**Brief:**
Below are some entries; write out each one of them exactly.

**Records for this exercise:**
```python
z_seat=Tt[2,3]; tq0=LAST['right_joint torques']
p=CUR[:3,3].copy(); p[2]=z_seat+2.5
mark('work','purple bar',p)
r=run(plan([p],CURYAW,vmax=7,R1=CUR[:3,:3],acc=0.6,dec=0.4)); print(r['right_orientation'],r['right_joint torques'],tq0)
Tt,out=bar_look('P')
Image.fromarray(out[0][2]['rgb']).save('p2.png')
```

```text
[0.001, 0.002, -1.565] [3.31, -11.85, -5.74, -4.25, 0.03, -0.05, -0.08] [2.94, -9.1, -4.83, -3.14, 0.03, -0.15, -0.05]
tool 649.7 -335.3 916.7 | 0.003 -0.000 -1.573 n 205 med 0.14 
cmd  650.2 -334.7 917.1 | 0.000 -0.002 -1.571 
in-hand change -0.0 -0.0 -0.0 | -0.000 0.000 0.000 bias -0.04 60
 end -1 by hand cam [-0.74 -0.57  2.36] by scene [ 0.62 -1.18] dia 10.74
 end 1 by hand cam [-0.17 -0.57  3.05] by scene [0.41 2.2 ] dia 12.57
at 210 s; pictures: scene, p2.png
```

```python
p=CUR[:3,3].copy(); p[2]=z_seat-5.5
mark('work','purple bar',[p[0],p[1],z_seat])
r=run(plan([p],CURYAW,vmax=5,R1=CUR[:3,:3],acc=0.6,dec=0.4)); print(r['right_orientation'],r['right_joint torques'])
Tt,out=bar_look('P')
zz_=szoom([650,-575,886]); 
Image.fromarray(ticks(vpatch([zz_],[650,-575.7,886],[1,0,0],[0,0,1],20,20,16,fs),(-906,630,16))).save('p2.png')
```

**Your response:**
```python
z_seat=Tt[2,3]; tq0=LAST['right_joint torques']
p=CUR[:3,3].copy(); p[2]=z_seat+2.5
mark('work','purple bar',p)
r=run(plan([p],CURYAW,vmax=7,R1=CUR[:3,:3],acc=0.6,dec=0.4)); print(r['right_orientation'],r['right_joint torques'],tq0)
Tt,out=bar_look('P')
Image.fromarray(out[0][2]['rgb']).save('p2.png')
```

```text
[0.001, 0.002, -1.565] [3.31, -11.85, -5.74, -4.25, 0.03, -0.05, -0.08] [2.94, -9.1, -4.83, -3.14, 0.03, -0.15, -0.05]
tool 649.7 -335.3 916.7 | 0.003 -0.000 -1.573 n 205 med 0.14 
cmd  650.2 -334.7 917.1 | 0.000 -0.002 -1.571 
in-hand change -0.0 -0.0 -0.0 | -0.000 0.000 0.000 bias -0.04 60
 end -1 by hand cam [-0.74 -0.57  2.36] by scene [ 0.62 -1.18] dia 10.74
 end 1 by hand cam [-0.17 -0.57  3.05] by scene [0.41 2.2 ] dia 12.57
at 210 s; pictures: scene, p2.png
```

```python
p=CUR[:3,3].copy(); p[2]=z_seat-5.5
mark('work','purple bar',[p[0],p[1],z_seat])
r=run(plan([p],CURYAW,vmax=5,R1=CUR[:3,:3],acc=0.6,dec=0.4)); print(r['right_orientation'],r['right_joint torques'])
Tt,out=bar_look('P')
zz_=szoom([650,-575,886]); 
Image.fromarray(ticks(vpatch([zz_],[650,-575.7,886],[1,0,0],[0,0,1],20,20,16,fs),(-906,630,16))).save('p2.png')
```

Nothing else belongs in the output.